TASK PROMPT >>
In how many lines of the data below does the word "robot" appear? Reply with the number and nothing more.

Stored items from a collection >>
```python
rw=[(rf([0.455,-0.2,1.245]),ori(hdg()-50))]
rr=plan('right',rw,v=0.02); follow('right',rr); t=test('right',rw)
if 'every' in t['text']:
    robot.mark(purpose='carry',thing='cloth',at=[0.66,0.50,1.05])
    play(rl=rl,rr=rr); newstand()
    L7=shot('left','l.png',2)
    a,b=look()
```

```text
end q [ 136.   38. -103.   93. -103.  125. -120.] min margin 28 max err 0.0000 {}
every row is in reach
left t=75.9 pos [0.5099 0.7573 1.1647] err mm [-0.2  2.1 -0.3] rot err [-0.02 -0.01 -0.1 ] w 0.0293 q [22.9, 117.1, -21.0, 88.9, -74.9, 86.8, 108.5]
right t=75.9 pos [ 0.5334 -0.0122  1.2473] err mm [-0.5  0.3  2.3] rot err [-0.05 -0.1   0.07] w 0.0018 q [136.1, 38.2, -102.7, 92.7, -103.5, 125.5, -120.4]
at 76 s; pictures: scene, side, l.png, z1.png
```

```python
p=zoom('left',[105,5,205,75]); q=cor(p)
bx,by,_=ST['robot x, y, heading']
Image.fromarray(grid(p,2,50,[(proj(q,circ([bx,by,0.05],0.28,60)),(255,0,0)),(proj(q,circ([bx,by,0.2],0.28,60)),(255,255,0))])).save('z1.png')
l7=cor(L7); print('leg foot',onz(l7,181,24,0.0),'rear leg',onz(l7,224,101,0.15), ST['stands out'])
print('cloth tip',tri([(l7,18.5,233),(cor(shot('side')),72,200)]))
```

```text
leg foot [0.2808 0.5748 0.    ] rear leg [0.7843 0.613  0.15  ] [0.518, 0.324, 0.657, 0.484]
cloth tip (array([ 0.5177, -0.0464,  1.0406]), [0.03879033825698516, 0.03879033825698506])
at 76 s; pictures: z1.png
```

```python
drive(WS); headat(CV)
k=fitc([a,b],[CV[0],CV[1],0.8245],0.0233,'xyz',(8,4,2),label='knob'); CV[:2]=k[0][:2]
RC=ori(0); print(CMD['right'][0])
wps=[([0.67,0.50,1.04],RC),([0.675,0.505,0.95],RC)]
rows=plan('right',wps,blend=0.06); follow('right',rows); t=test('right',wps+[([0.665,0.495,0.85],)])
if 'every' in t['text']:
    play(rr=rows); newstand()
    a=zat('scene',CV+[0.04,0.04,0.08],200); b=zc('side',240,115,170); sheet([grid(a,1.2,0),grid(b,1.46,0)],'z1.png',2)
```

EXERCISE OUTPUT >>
2